Tuesday, November 28, 2006

My definition of liberalism, Part 1

This is the first part of future discussions regarding my definition of liberalism. Today: tuition vouchers.

A discussion over the Thanksgiving weekend got me thinking about what it means to me to be a liberal. But first, here's my comments on this in my Weekend Wrap-up of 11-12-2006. I also want to note the response by JB. His whole reply is worth noting (and I encourage you to read it), but I am posting this passage in particular, because it's related to my response afterwards:

"Now that we are in such an affluent nation, the vast majority of people are content with the status quo, leaving the democratic party with only the most extreme forms of social change to glom onto.Think of it. The last major social issue for the democratic party was the environment. The republicans saw the environmentalists as radicals. Now that we have so much social change in that area, it has become the status quo, stripping the democratic party of that issue. What are they left with? What social change can they pursue?"

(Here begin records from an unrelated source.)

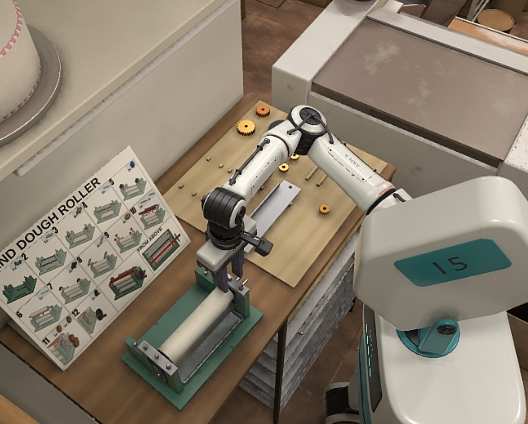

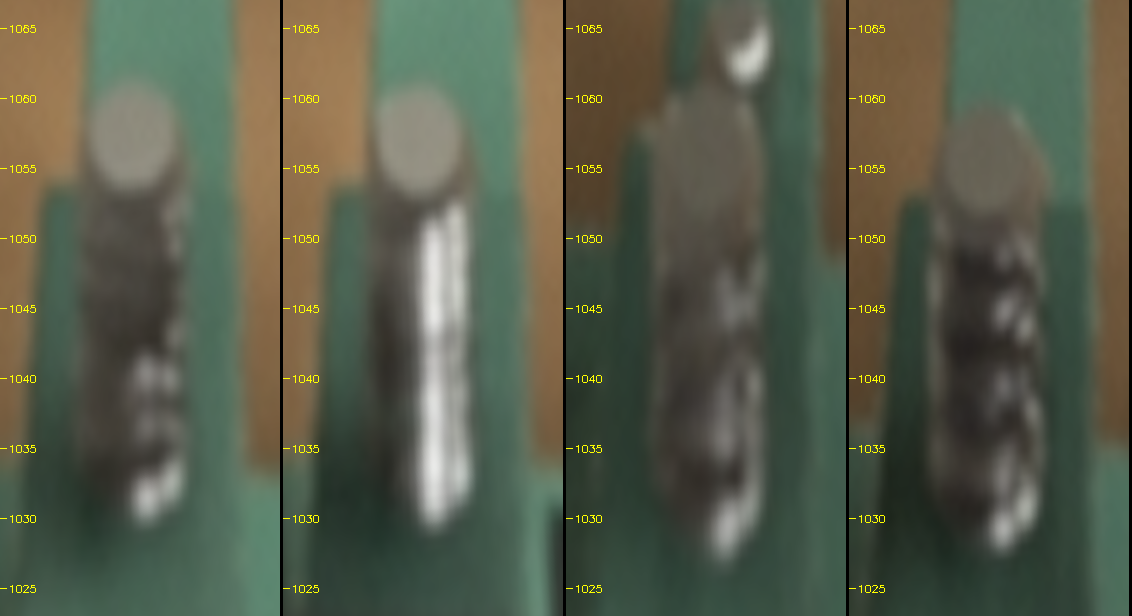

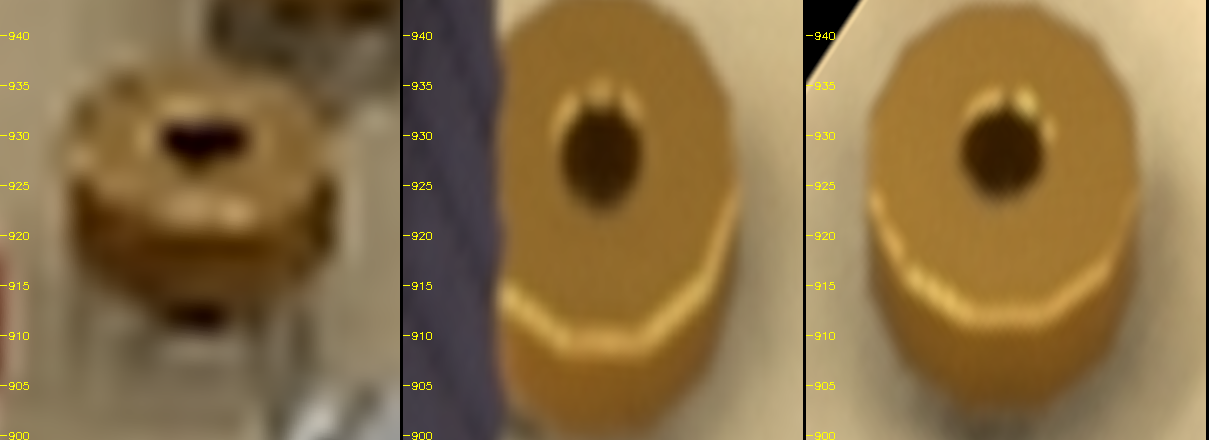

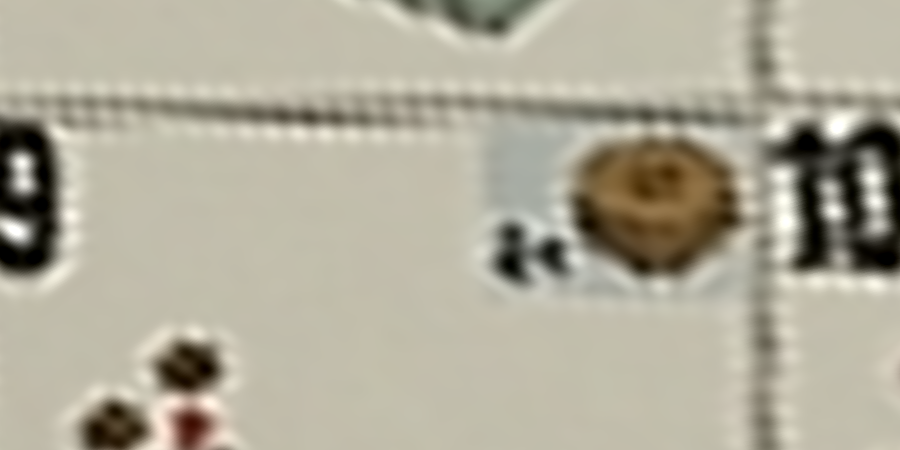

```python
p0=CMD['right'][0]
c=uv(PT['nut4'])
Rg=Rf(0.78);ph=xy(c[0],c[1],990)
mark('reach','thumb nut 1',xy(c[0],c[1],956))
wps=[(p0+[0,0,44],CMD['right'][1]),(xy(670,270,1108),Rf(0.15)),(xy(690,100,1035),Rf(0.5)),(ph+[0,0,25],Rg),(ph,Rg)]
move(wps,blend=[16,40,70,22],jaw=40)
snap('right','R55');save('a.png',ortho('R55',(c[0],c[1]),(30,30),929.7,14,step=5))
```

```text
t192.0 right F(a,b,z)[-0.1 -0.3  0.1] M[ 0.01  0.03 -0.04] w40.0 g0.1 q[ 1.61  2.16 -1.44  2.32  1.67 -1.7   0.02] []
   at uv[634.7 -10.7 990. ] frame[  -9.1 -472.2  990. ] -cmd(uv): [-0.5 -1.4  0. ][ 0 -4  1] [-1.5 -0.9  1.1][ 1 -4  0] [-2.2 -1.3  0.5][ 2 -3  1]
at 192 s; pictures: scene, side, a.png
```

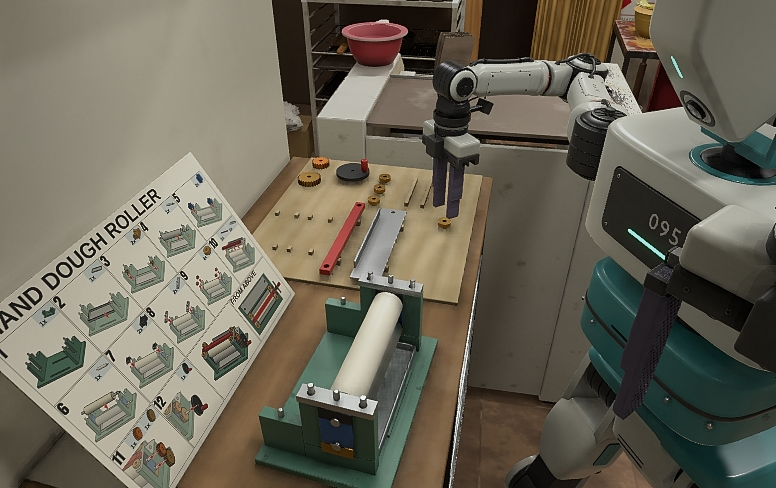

Thing is, I think that there's plenty for the Democrats to pursue in our current day and age that would still be in line with their tradition of "helping the little guy".

There's the injustices in the educational systems - specifically the public ones. Families that can't afford private schools or religiously based schools are pretty much stuck with what the public schools offer, and since all things religious have been driven away from public schools, the students are left with a questionable secular curriculum that more encourages "feelings" rather than education. In other words, the "little guys" in this scenario are the students, and the "oppressive establishment" are the school systems and the teachers unions that won't allow changes or challenges that threaten their hold on their power.

One way to help these "little guys" is to allow for tuition vouchers so that students can have "the right to choose" what schools they might attend. However, teachers' unions are vehemently opposed to them, this despite that it could actually help public schools in the long run. So basically, the "right to choose" applies only to legalized abortion.

I grew up in a poor, single-parent family. My mother scrimped, saved, and sacrificed so that my brother and I can go to a Catholic school. And as far as Catholic schools go, this was a pretty poor (as in: low funding) school, but it was all that my mother could afford. However, my brother and I benefited enormously. He went on to get a scholarship to a Catholic high school, and then another scholarship to go to college. I also went on to college, and even went on to get a Master's degree. So our experiences demonstrates that even if you start out poor, you can rise above it. I also know that my mother would have gladly taken a tuition voucher had they been available back then.

But none of us could have done it without a lot of help. All three of us had a support group that we relied on time and time again, and for which came through time and time again. My mother and her two sons were one family, but we also had the support of an extended family of grandparents, aunts, uncles, and cousins. This same group still meets three times a year for family gatherings. Beyond the extended family were other, more distant relatives as well as neighbors and the surrounding local community.

We each knew each other, and we helped each other out in times of need. It was because of that support group that, during our whole youth, my brother and I never felt "poor", even though technically that's what we were. It was also during this time that I grew up around the "village" concept of everyone helping each other - which, back then, was basically the Democratic ideal in a nutshell.

Somewhere along the way, however, the Democrats' "village" ideal got lost and was replaced with the current "village idiots" concept of the extremism that JB mentioned in his reply. Instead of helping "the little guy", Democrats now serve the more extreme left wing special interest groups. Instead of supporting the tuition voucher concept to help students in poor families to get a decent education, they instead back teachers' unions because these unions donate to their party. In other words, it ain't just in the GOP that money buys politicians.

Instead of seeing that the voucher system can help public schools to keep to their church/state separatism, the Dems instead are insistent in making it much harder for the poor families to go to other schools if the local public schools are failing to educate their children. It appears that keeping on the good side of teachers' unions takes a much greater precedence than seeing that our nation's children get the best education possible. This is an injustice that the old Democratic party wouldn't have tolerated, much less facilitated. It would have sickened the old Democratic party to be an enabler to an oppressive power structure.

To me, being truly liberal would mean finding the best means possible to educate all children, regardless of the income of the families that they come from. Instead, being liberal today means that you support an intolerant and closed-minded establishment such as teachers' unions because they donate to party coffers. Maybe I'm old fashioned, but that's not what being liberal was supposed to mean.